Embora o aplicativo ofereça criptografia de ponta a ponta para chamadas de voz e vídeo, essa proteção ainda não se estende às mensagens de texto.
“O governo quer estabelecer a rastreabilidade das mensagens, alegando motivos de segurança, e isso pode ser feito facilmente sem criptografia de ponta a ponta”, explica Shashidhar KJ, editor do MediaNama, um portal que cobre políticas de tecnologia na Índia.
“Mas isso coloca a privacidade das pessoas em risco”, pontua.
A Arattai diz que está trabalhando ativamente para implementar a criptografia de ponta a ponta também para as mensagens de texto.

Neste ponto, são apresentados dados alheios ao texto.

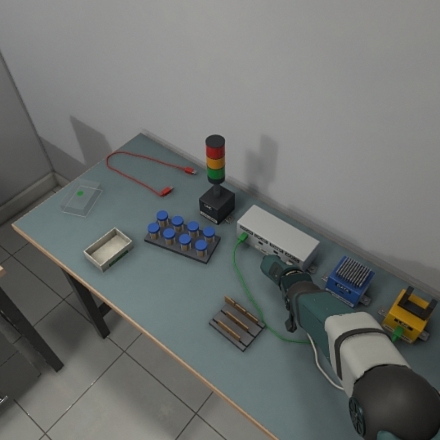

“Inicialmente, nós planejávamos lançar o aplicativo só depois da criptografia, o que aconteceria em alguns meses”, disse Mani Vembu.
“Mas os prazos foram antecipados e estamos tentando disponibilizar recursos e infraestrutura essenciais o mais rápido possível
O WhatsApp, por sua vez, já oferece criptografia de ponta a ponta em mensagens e chamadas, mas de acordo com sua política, ele pode compartilhar metadados — como mensagens ou registros de ligações — com governos sob circunstâncias legalmente válidas.
As leis de internet da Índia exigem que as plataformas de redes sociais compartilhem dados de usuários com o governo federal em certas circunstâncias.
Contudo, obter esses dados de empresas internacionais é difícil e demorado.
Gigantes globais como a Meta e o X também contam com apoio jurídico e financeiro para resistir às solicitações governamentais que considerem injustas.
Em 2021, o WhatsApp processou o governo indiano por causa das novas regras digitais para regular o conteúdo em redes sociais e plataformas de streaming, argumentando que elas violavam as proteções de privacidade do WhatsApp.
O X também apresentou ações judiciais contra o poder do governo de bloquear ou remover conteúdo.
Diante disso, especialistas se perguntam: será que o Arattai, um aplicativo de fabricação indiana, conseguiria atender às exigências do governo que podem colocar em risco os direitos de privacidade dos usuários.
Rahul Matthan, especialista em direito tecnológico, afirma que, até que haja mais clareza sobre a arquitetura de privacidade do Arattai e a posição de seu CEO em relação ao compartilhamento de dados com o governo, muitas pessoas podem não se sentir confortáveis em usá-lo.
Já Roy avalia que a Zoho pode se sentir obrigada a atender ao governo, principalmente pelo fato de ministros federais estarem promovendo o aplicativo.
Além disso, pode não ser fácil para uma startup indiana resistir quando solicitada a cumprir as leis do país e as exigências das autoridades.
Quando questionado sobre o que faria se recebesse esses pedidos, Mani Vembu disse que a empresa “quer que seus usuários mantenham o controle total sobre seus dados, cumprindo as regras e regulamentações de tecnologia da informação do país”.
“Assim que a criptografia de ponta a ponta estiver totalmente implementada, nem nós teremos acesso ao conteúdo das conversas. Seremos transparentes com nossos usuários sobre quaisquer obrigações legais”, afirmou.
A experiência mostra que as chances estão contra os aplicativos indianos, especialmente com o domínio de gigantes como WhatsApp e Facebook.
Resta saber se o Arattai vai conseguir se destacar, ou se vai desaparecer assim como tantos outros.